Learning Objectives

Notes

13.1
To compare and contrast the two major types of uranium mines.

Students should know that uranium is mined either by open pit or by underground technology, depending on the depth of the ore body. They should explore the advantages of each method. Points of comparison could include labour costs, required machinery, safety hazards, ventilation, weather, supplies and equipment and removal of debris. Cost estimates around maintenance, repairs, fuel costs and electricity can be obtained from the offices of either Cogema or Cameco in La Ronge.

Students can take a virtual tour of a Cogema mine in Saskatchewan on the Keewatin Career Development Corporation website. The bibliography contains the address of the site.

Students could continue to add to a glossary of terms, if they began one in Module 12.

13.2
To identify the main technological challenges in uranium mining and describe some of the major changes in mining technology over the past 50 years.

Students will be aware of two key requirements to accessing the ore – removing or bypassing the overburden as cheaply as possible and removing the ground water.

Students should know that technology has changed mining considerably. Until 1975 the mines were labour intensive. INCO, the largest nickel producer in the world, went from a labour force of over 25,000 in 1970 to under 9,000 in the year 2000 while increasing the amount of nickel it produced. The technology has become more sophisticated, with workers requiring more education and training; for example, the person running the McLean Lake mining operation has a doctoral degree in chemical engineering.

Exposure to radiation remains the number one safety concern in uranium mining.
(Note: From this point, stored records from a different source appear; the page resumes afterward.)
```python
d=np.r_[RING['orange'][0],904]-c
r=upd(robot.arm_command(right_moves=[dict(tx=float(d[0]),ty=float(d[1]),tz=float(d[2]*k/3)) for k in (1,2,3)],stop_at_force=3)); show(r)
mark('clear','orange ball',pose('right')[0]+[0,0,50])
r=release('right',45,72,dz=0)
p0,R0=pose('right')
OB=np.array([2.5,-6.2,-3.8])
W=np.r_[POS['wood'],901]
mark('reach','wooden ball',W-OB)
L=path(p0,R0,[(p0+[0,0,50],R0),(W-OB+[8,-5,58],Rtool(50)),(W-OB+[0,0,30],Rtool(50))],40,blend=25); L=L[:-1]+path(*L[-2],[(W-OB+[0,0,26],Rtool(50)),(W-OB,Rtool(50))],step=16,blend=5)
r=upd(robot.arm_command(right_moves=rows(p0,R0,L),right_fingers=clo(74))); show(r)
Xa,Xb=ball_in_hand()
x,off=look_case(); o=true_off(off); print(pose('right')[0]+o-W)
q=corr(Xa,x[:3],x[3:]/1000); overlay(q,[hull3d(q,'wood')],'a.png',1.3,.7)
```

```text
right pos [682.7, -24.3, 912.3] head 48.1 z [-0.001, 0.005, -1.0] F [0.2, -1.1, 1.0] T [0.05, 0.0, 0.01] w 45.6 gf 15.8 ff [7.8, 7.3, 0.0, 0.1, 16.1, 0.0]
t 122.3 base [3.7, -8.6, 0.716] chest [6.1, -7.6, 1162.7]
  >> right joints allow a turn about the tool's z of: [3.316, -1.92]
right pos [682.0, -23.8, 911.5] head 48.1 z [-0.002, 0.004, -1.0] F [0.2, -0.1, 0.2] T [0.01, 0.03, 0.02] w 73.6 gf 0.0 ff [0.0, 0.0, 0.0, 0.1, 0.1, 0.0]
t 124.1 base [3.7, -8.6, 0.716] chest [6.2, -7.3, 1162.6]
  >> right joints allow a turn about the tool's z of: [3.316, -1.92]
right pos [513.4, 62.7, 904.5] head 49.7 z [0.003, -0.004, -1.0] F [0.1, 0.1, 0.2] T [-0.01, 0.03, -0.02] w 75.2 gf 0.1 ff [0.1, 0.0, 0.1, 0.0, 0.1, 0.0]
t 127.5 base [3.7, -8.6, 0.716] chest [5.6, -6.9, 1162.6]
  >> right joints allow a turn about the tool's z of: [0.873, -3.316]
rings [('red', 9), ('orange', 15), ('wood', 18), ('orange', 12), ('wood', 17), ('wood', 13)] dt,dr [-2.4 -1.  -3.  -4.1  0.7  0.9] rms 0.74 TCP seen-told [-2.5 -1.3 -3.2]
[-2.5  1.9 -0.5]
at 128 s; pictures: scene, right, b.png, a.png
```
The Cigar Lake Mine has such high levels of radiation that people cannot be exposed to the ore. Robotics engineering has made it unnecessary for humans to be near the face of the ore body

Students could construct a model of one of the two mine types and if desired could conduct in a number of science-engineering projects, such as building machinery or using remote-controlled robotic toys to simulate a mining environment.

13.3
To explore factors affecting the cost of opening and operating a mine.
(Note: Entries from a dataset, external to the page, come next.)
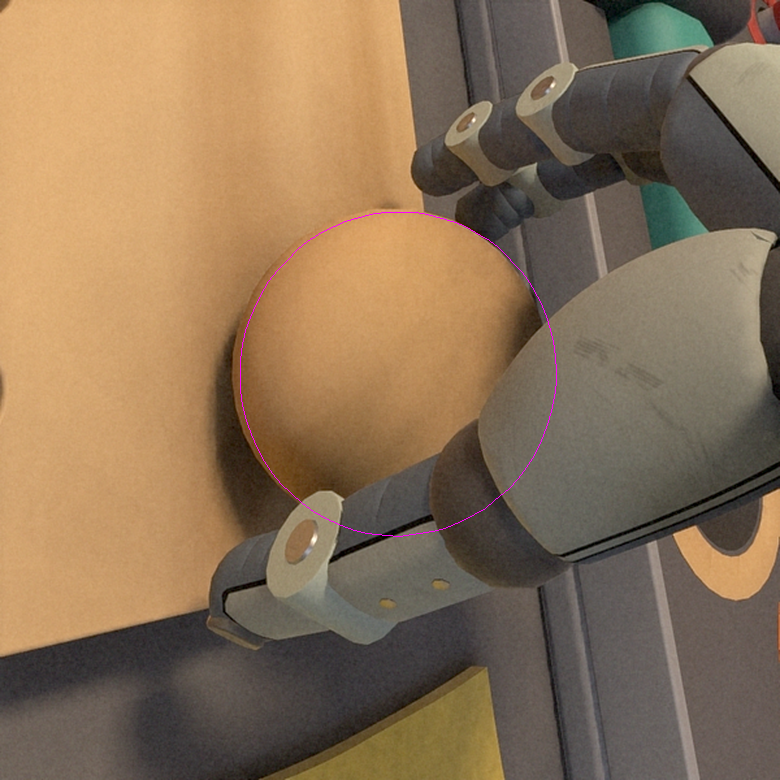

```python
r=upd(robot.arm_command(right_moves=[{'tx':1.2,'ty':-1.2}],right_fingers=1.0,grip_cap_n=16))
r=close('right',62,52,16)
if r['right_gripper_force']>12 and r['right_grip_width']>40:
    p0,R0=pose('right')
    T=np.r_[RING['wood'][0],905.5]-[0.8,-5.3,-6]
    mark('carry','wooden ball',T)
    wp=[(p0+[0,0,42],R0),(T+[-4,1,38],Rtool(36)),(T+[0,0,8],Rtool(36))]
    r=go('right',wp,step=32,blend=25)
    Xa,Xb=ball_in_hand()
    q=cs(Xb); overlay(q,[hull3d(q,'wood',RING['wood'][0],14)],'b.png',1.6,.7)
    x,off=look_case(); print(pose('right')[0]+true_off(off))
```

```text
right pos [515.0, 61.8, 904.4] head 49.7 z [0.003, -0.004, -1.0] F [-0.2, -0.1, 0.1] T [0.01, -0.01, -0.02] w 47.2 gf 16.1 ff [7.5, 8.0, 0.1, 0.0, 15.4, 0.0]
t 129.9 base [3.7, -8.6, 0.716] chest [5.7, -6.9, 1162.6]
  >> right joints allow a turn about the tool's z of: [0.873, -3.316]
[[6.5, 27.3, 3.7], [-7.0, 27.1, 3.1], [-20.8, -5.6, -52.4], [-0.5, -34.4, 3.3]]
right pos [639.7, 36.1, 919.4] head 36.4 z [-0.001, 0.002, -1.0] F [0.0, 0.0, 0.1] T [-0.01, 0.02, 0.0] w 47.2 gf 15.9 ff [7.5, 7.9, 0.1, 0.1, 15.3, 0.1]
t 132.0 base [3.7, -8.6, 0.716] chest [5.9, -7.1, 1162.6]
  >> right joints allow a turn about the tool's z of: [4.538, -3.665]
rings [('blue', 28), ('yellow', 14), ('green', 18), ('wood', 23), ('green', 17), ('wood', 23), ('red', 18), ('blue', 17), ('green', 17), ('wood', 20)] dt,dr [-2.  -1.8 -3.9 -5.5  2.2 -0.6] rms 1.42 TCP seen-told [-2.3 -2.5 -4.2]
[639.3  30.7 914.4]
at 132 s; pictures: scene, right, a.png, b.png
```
Students should be aware of the costs involved in opening a mine. Locating the ore body involves millions of dollars of expenditure, with the possibility of no return. Infrastructure costs (technical needs, knowledge needs, transportation systems, etc.) usually run into the billions of dollars. Because one company usually cannot afford to open a mine by itself, partnerships with other companies help minimize the liability.
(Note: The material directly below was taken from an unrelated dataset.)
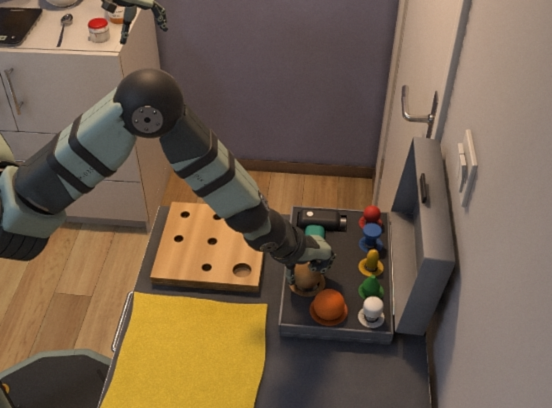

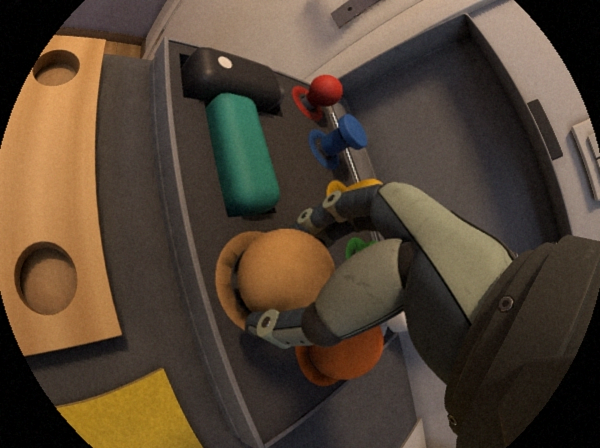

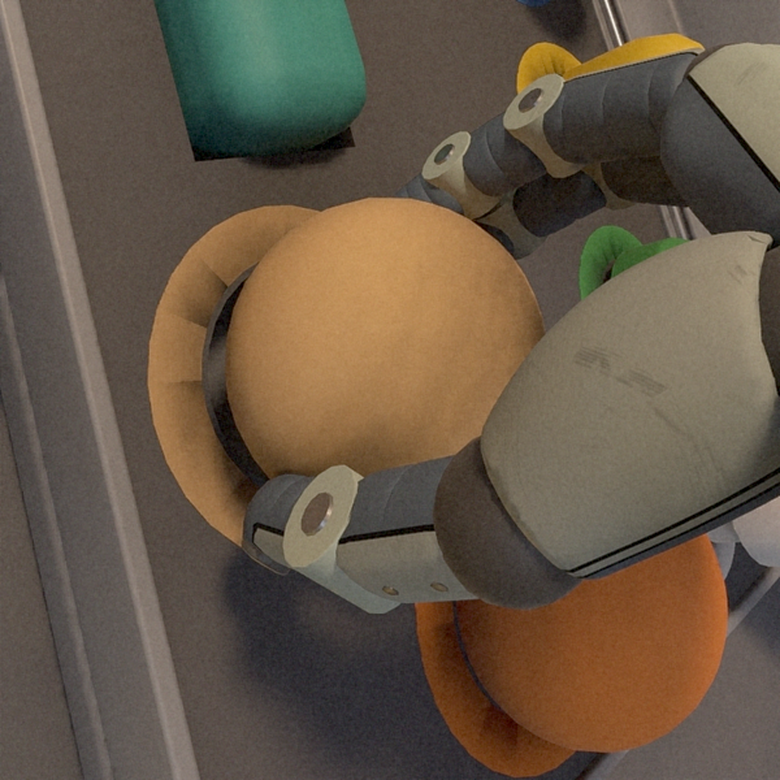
Students could work on a number of cost related problems facing mine supervisors. For example, is it cheaper to buy a new scoop tram or rebuild an old one? Costs of materials and running operations can be obtained from the Cogema office in La Ronge.

A comparison of the start up costs, potential profit and risks of a business familiar to students, such as farming or a retail store, could be done.

Students working in groups could modify the game of Monopoly so that it reflects the mining reality for northern Saskatchewan.

13.4
To describe and model the basic processes involved in a milling operation and to examine some ongoing mill operating issues.

Students can take a virtual tour of a Cogema mill in Saskatchewan on the Keewatin Career Development Corporation website.

Students will understand the process to extract uranium from the ore through a series of steps – crushing, dissolving the uranium into a solution, precipitating the uranium from solution, drying the uranium and getting rid of the waste.

To simulate the process in simple experimental form, students could try to extract 100% salt from a known sand-salt mixture. Or they could try a more complex set of simulations, as follows:

Students could try to solve a problem that occurs in the first phase of the milling process: grinding. In each group there will be an operator, a quality control person, an engineer and a safety patrol. The students' job is to evaluate how a sugar cube can be crushed using different resources (a bag of marbles, a rolling pin, mortar and pestle, large weights, e.g., someone's foot). The evaluation should take into consideration the different perspectives offered by each group member.

Students, working in the same "specialist" teams, could try to solve a problem that occurs in the second (slurry) and third (precipitate) phases of the milling process. Their job is to evaluate how to take the crushed sugar from experiment 1, add it to an oil/water solution and separate the two liquids. In this case the oil represents sulphuric acid. Again, stress the need to retrieve 100% of the uranium (sugar). The oil is sent to the tailings pond.

Finally, the same teams could solve a problem that occurs in the fourth phase (drying) of the milling process. The students' job is to evaluate which process - heating or evaporation - works the best in retrieving the sugar.

In simulating mill operation issues, students could try, for example, to solve air and water quality problems in the mill. The usual teams of "specialists" could evaluate how to purify a sample of dirty air or water and how to dispose of the waste materials. As well, students could work on a number of cost-related problems facing mill supervisors. For example, is it cheaper to hire a new worker or have workers work overtime? Costs of materials and running operations can be obtained from the Cogema office in La Ronge.